Человек и оружие - Гончар Олесь 29 стр.


Не был предан огню лишь один документ — вахтенный журнал последней смены; его держал сейчас под мышкой дежурный инженер Иван Артемович. Так, с журналом под мышкой, он и вступил в потерну.

Раньше через нее мог пройти даже грузовик, а теперь вход в туннель полузавален мешками с песком.

— Зачем это? — спрашивают раненые. — Для чего здесь эта баррикада?

Инженер молчит. Он знает, что этот завал, эта гора мешков с песком — для направления взрыва, который вскоре должен сотрясти все сооружение.

Сыростью, холодом подземелья дохнуло на людей, когда они стали углубляться в потерну. Вода хлюпает, как в шахте, толстые кабели тянутся по стенам, с потолка свисают известковые сосульки, как сталактиты.

Впереди идут инженер, лейтенант из спецчасти, монтеры, Поля-уборщица, за ними, растянувшись, наполняя туннель стоном, бредут раненые, которым, кажется, нет числа. Одних несут, других поддерживают на ходу, и все они идут еле-еле. Далеко не все осознают опасность этого перехода, далеко не все чувствуют титаническую темную силу Днепра, которая бурлит, нависает над ними миллионами тонн бушующей воды. Идут медленно, чуть бредут.

«Как медленно! — думает Иван Артемович. — А надо было бы бегом пробежать этот подводный километр!»

Главный инженер, передавая Ивану Артемовичу с того берега по телефону распоряжение немедленно забирать людей и отступать потерной на Левый, не сказал всего, но по его голосу, нервному и тревожному, Иван Артемович понял, что там все решено, все готово и осталось только подать команду.

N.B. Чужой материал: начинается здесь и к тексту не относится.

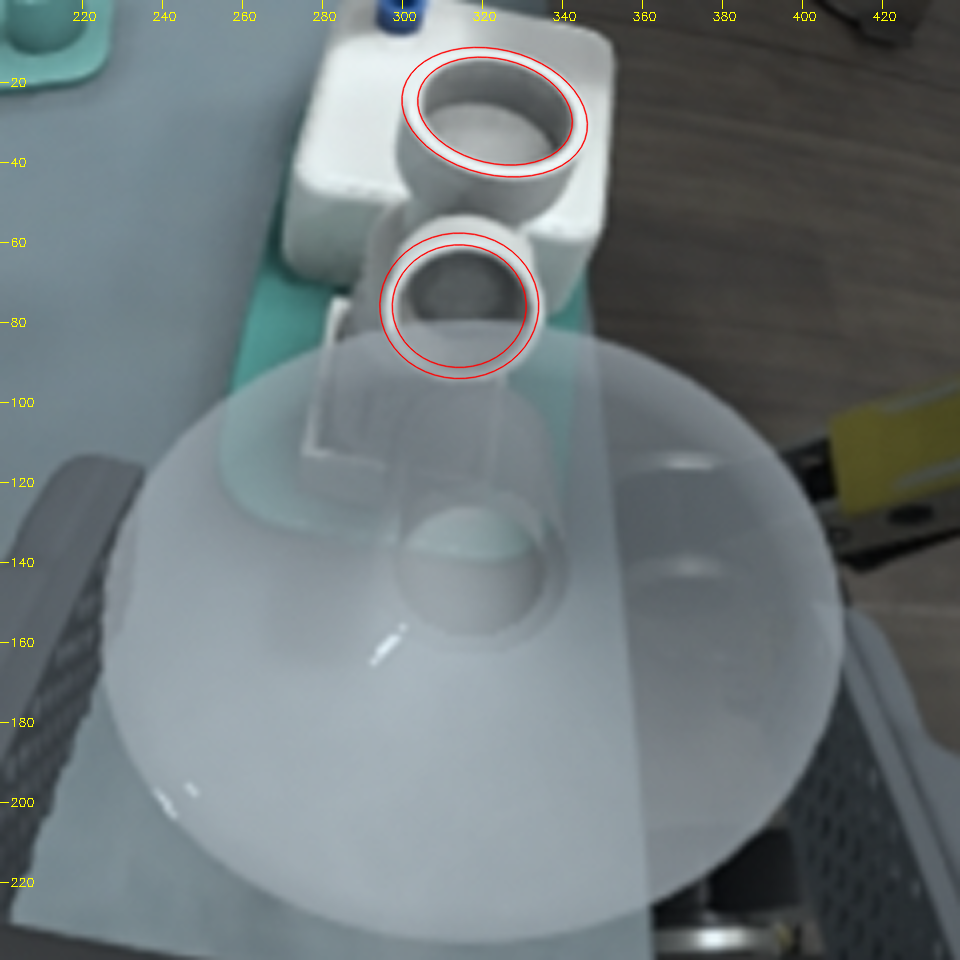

Ноги сами спешат, хочется рвануться и бежать, но раненые не побегут, их не бросишь, и он, то и дело оглядываясь, только просит сердито, чтобы они прибавили шаг.

Кто-то из раненых, прихрамывая, бубнит недовольно:

— Некуда теперь спешить.

— Есть куда!

— Может, скажешь куда? — снова ворчит раненый.

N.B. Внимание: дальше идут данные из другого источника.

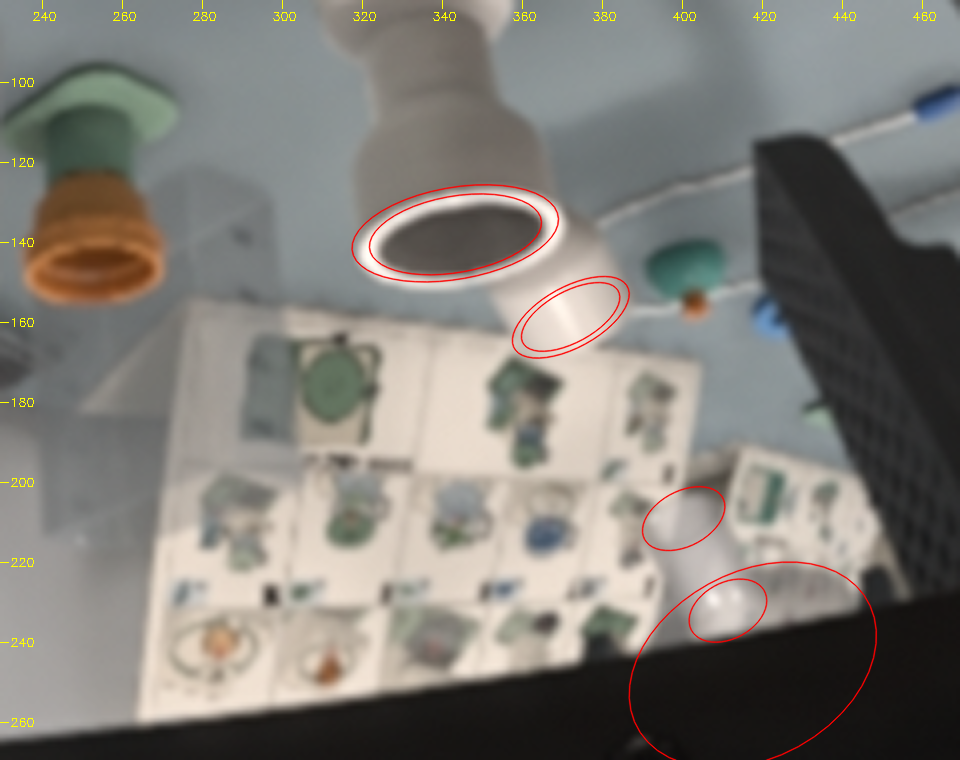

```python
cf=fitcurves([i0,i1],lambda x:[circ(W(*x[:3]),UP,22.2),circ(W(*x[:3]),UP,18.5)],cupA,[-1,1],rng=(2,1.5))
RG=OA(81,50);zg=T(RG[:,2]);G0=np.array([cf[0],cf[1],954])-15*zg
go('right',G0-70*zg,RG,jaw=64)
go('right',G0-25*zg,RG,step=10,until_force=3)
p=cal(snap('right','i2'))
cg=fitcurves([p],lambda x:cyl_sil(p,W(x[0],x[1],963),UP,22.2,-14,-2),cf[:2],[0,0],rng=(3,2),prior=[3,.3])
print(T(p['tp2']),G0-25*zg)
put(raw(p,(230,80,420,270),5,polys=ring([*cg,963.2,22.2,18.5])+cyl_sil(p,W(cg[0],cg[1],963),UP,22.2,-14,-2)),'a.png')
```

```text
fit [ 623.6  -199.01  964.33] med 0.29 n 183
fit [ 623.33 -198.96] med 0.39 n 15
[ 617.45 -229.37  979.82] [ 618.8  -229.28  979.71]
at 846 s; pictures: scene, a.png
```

Инженеру ничего не остается, как открыть им то, о чем раненые даже и не подозревают.

— Плотина будет вскоре поднята на воздух.

Тревожный гул прокатился по туннелю.

— Не может этого быть!

— Будет!

— Когда?

— Может, через час. Может, через минуту. Может, в этот миг!

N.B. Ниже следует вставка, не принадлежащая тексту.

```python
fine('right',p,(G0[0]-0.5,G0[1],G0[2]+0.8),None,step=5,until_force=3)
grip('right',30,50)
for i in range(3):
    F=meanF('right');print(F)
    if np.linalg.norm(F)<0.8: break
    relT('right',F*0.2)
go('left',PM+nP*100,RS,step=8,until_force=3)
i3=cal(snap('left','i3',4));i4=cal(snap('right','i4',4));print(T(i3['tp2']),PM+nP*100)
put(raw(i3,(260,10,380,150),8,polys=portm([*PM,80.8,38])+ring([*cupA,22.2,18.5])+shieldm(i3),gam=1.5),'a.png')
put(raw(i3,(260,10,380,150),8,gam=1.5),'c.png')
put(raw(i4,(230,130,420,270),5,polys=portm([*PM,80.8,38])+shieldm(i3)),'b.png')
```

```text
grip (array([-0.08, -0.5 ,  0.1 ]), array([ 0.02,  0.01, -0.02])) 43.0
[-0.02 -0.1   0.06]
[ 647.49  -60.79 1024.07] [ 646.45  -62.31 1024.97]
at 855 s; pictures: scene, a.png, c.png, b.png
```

После этого даже раненые жаркой толпой ринулись вперед.

Еще сумрачнее стало теперь в потерне. Углублялись в темную туннельную гулкость, видели известковые сталактиты над головами, слышали хлюпанье воды, фильтрующейся через бетон. С каждым шагом туннель словно сужался, и, казалось, еще ниже нависал над ними бетонный потолок в разводах белых известковых пятен, названных гидростроителями «белой смертью». Прошло много лет, но «белая смерть» не размыла, не подточила плотину, зато черная военная смерть теперь нависла над ней, давит на этих шагающих в полутьме людей всей тяжестью обреченного на взрыв бетона. Они чувствуют эту тяжесть, как спустившийся в шахту чувствует вес земных пластов, но люди чувствовали в душе, что должны быть благодарны тем строителям, которые, закладывая плотину, как бы предвидели далекую эту беду, загнавшую их нынче сюда, в днепровский подводный туннель.

Только спасет ли он их? Успеют ли они проскочить на ту сторону, где свои? Или еще раньше будет подожжен шнур, и взрыв тряханет туннель, разломает бетон на глыбы, и бездна тонн днепровской воды, нависшей сейчас над ними, закрутится, взревет здесь, где они сейчас идут…

— Скорее, товарищи! Скорее!

Туннелю не было конца. Казалось, сколько ни шагай, не кончатся эта сырость подземелья, известковые сталактиты, гулкая немота склепа, куда не проникает ни один звук надземного мира. Звонкие шаги. Выстрелы падающих с потолка капель. Тяжелое дыхание торопящихся людей…

— Стой!

— Что случилось?

— Нет дальше хода. Потерна перекрыта!

Да, перекрыта. Гора ящиков поднялась впереди из мрака, преградила путь. Ящики со взрывчаткой. Люди сбились перед ними гурьбой. Мышь не пролезет, так плотно они уложены, эти тяжеленные, начиненные толом ящики. Тупик. Мешок. Лбами в тол! И выхода нет. Живые в могиле! Именно так — живыми в могиле — почувствовали себя.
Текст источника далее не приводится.